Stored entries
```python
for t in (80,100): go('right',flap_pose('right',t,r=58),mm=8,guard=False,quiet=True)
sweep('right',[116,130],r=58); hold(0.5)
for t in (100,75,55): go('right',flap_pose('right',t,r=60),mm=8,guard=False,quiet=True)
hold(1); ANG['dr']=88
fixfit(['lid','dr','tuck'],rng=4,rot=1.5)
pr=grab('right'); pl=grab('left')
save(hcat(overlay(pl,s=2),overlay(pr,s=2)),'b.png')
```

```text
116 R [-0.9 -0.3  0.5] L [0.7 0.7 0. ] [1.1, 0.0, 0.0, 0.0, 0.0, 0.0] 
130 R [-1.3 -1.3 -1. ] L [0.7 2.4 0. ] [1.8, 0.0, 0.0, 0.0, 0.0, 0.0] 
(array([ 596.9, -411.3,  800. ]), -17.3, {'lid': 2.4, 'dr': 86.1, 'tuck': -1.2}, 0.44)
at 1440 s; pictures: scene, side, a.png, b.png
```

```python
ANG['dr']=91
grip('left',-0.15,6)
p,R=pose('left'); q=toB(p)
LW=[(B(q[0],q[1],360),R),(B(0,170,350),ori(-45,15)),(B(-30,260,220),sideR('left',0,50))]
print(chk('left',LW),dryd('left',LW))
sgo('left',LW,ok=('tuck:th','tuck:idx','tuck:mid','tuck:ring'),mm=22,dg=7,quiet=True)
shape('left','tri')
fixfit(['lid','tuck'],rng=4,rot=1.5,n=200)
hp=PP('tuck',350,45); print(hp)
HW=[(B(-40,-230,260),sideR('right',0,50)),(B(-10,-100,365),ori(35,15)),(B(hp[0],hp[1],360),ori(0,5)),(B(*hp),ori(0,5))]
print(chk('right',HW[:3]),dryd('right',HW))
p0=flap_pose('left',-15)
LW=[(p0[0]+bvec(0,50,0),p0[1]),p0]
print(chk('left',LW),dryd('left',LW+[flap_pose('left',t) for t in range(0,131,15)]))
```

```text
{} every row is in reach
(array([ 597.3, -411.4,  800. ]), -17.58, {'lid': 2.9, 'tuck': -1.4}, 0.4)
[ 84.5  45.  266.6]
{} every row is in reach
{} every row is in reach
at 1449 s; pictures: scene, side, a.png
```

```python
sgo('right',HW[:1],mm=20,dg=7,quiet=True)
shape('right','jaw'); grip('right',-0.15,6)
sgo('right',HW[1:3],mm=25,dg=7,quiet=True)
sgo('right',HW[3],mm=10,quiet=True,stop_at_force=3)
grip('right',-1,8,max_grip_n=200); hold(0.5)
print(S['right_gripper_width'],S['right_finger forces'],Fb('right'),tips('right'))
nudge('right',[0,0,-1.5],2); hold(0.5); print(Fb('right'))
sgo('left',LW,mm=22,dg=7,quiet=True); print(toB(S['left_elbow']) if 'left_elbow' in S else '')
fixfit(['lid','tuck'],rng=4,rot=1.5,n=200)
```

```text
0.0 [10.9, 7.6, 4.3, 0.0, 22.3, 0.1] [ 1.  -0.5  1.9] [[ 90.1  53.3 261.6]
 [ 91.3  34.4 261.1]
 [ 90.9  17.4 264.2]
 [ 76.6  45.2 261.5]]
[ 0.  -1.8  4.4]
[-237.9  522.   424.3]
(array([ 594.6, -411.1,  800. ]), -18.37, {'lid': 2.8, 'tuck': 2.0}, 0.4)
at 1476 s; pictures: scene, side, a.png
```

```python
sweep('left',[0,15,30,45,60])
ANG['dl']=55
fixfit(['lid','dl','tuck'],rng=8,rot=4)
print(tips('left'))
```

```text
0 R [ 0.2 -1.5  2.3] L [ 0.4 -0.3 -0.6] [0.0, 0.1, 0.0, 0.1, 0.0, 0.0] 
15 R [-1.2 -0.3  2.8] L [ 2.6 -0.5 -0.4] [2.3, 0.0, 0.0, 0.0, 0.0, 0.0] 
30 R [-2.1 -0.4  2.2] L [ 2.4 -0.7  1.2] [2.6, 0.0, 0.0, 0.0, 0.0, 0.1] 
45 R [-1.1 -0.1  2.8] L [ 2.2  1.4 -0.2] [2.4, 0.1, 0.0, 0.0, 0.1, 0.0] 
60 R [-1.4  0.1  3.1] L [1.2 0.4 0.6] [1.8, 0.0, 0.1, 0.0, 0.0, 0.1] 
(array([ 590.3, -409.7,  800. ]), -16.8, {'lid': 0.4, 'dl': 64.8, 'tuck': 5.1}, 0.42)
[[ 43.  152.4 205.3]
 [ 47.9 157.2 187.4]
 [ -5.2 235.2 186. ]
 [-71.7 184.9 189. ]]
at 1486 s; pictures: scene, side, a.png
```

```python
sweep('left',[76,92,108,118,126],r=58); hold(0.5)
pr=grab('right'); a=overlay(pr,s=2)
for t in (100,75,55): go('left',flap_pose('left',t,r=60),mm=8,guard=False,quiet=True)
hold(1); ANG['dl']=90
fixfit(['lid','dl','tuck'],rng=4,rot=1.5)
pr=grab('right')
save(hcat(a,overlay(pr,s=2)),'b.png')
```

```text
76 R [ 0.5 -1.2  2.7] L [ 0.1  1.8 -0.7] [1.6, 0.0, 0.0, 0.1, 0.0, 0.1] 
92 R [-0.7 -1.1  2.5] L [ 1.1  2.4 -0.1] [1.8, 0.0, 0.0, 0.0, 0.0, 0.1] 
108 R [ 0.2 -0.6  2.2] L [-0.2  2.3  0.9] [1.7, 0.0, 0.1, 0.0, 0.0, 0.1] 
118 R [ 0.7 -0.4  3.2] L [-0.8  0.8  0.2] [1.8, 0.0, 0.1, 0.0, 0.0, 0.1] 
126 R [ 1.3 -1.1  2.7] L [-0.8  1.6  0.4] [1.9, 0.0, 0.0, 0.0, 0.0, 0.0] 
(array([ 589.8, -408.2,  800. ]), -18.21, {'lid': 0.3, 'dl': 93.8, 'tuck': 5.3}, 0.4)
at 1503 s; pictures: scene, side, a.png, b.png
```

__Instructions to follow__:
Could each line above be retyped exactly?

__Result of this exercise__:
```python
for t in (80,100): go('right',flap_pose('right',t,r=58),mm=8,guard=False,quiet=True)
sweep('right',[116,130],r=58); hold(0.5)
for t in (100,75,55): go('right',flap_pose('right',t,r=60),mm=8,guard=False,quiet=True)
hold(1); ANG['dr']=88
fixfit(['lid','dr','tuck'],rng=4,rot=1.5)
pr=grab('right'); pl=grab('left')
save(hcat(overlay(pl,s=2),overlay(pr,s=2)),'b.png')
```

```text
116 R [-0.9 -0.3  0.5] L [0.7 0.7 0. ] [1.1, 0.0, 0.0, 0.0, 0.0, 0.0] 
130 R [-1.3 -1.3 -1. ] L [0.7 2.4 0. ] [1.8, 0.0, 0.0, 0.0, 0.0, 0.0] 
(array([ 596.9, -411.3,  800. ]), -17.3, {'lid': 2.4, 'dr': 86.1, 'tuck': -1.2}, 0.44)
at 1440 s; pictures: scene, side, a.png, b.png
```

```python
ANG['dr']=91
grip('left',-0.15,6)
p,R=pose('left'); q=toB(p)
LW=[(B(q[0],q[1],360),R),(B(0,170,350),ori(-45,15)),(B(-30,260,220),sideR('left',0,50))]
print(chk('left',LW),dryd('left',LW))
sgo('left',LW,ok=('tuck:th','tuck:idx','tuck:mid','tuck:ring'),mm=22,dg=7,quiet=True)
shape('left','tri')
fixfit(['lid','tuck'],rng=4,rot=1.5,n=200)
hp=PP('tuck',350,45); print(hp)
HW=[(B(-40,-230,260),sideR('right',0,50)),(B(-10,-100,365),ori(35,15)),(B(hp[0],hp[1],360),ori(0,5)),(B(*hp),ori(0,5))]
print(chk('right',HW[:3]),dryd('right',HW))
p0=flap_pose('left',-15)
LW=[(p0[0]+bvec(0,50,0),p0[1]),p0]
print(chk('left',LW),dryd('left',LW+[flap_pose('left',t) for t in range(0,131,15)]))
```

```text
{} every row is in reach
(array([ 597.3, -411.4,  800. ]), -17.58, {'lid': 2.9, 'tuck': -1.4}, 0.4)
[ 84.5  45.  266.6]
{} every row is in reach
{} every row is in reach
at 1449 s; pictures: scene, side, a.png
```

```python
sgo('right',HW[:1],mm=20,dg=7,quiet=True)
shape('right','jaw'); grip('right',-0.15,6)
sgo('right',HW[1:3],mm=25,dg=7,quiet=True)
sgo('right',HW[3],mm=10,quiet=True,stop_at_force=3)
grip('right',-1,8,max_grip_n=200); hold(0.5)
print(S['right_gripper_width'],S['right_finger forces'],Fb('right'),tips('right'))
nudge('right',[0,0,-1.5],2); hold(0.5); print(Fb('right'))
sgo('left',LW,mm=22,dg=7,quiet=True); print(toB(S['left_elbow']) if 'left_elbow' in S else '')
fixfit(['lid','tuck'],rng=4,rot=1.5,n=200)
```

```text
0.0 [10.9, 7.6, 4.3, 0.0, 22.3, 0.1] [ 1.  -0.5  1.9] [[ 90.1  53.3 261.6]
 [ 91.3  34.4 261.1]
 [ 90.9  17.4 264.2]
 [ 76.6  45.2 261.5]]
[ 0.  -1.8  4.4]
[-237.9  522.   424.3]
(array([ 594.6, -411.1,  800. ]), -18.37, {'lid': 2.8, 'tuck': 2.0}, 0.4)
at 1476 s; pictures: scene, side, a.png
```

```python
sweep('left',[0,15,30,45,60])
ANG['dl']=55
fixfit(['lid','dl','tuck'],rng=8,rot=4)
print(tips('left'))
```

```text
0 R [ 0.2 -1.5  2.3] L [ 0.4 -0.3 -0.6] [0.0, 0.1, 0.0, 0.1, 0.0, 0.0] 
15 R [-1.2 -0.3  2.8] L [ 2.6 -0.5 -0.4] [2.3, 0.0, 0.0, 0.0, 0.0, 0.0] 
30 R [-2.1 -0.4  2.2] L [ 2.4 -0.7  1.2] [2.6, 0.0, 0.0, 0.0, 0.0, 0.1] 
45 R [-1.1 -0.1  2.8] L [ 2.2  1.4 -0.2] [2.4, 0.1, 0.0, 0.0, 0.1, 0.0] 
60 R [-1.4  0.1  3.1] L [1.2 0.4 0.6] [1.8, 0.0, 0.1, 0.0, 0.0, 0.1] 
(array([ 590.3, -409.7,  800. ]), -16.8, {'lid': 0.4, 'dl': 64.8, 'tuck': 5.1}, 0.42)
[[ 43.  152.4 205.3]
 [ 47.9 157.2 187.4]
 [ -5.2 235.2 186. ]
 [-71.7 184.9 189. ]]
at 1486 s; pictures: scene, side, a.png
```

```python
sweep('left',[76,92,108,118,126],r=58); hold(0.5)
pr=grab('right'); a=overlay(pr,s=2)
for t in (100,75,55): go('left',flap_pose('left',t,r=60),mm=8,guard=False,quiet=True)
hold(1); ANG['dl']=90
fixfit(['lid','dl','tuck'],rng=4,rot=1.5)
pr=grab('right')
save(hcat(a,overlay(pr,s=2)),'b.png')
```

```text
76 R [ 0.5 -1.2  2.7] L [ 0.1  1.8 -0.7] [1.6, 0.0, 0.0, 0.1, 0.0, 0.1] 
92 R [-0.7 -1.1  2.5] L [ 1.1  2.4 -0.1] [1.8, 0.0, 0.0, 0.0, 0.0, 0.1] 
108 R [ 0.2 -0.6  2.2] L [-0.2  2.3  0.9] [1.7, 0.0, 0.1, 0.0, 0.0, 0.1] 
118 R [ 0.7 -0.4  3.2] L [-0.8  0.8  0.2] [1.8, 0.0, 0.1, 0.0, 0.0, 0.1] 
126 R [ 1.3 -1.1  2.7] L [-0.8  1.6  0.4] [1.9, 0.0, 0.0, 0.0, 0.0, 0.0] 
(array([ 589.8, -408.2,  800. ]), -18.21, {'lid': 0.3, 'dl': 93.8, 'tuck': 5.3}, 0.4)
at 1503 s; pictures: scene, side, a.png, b.png
```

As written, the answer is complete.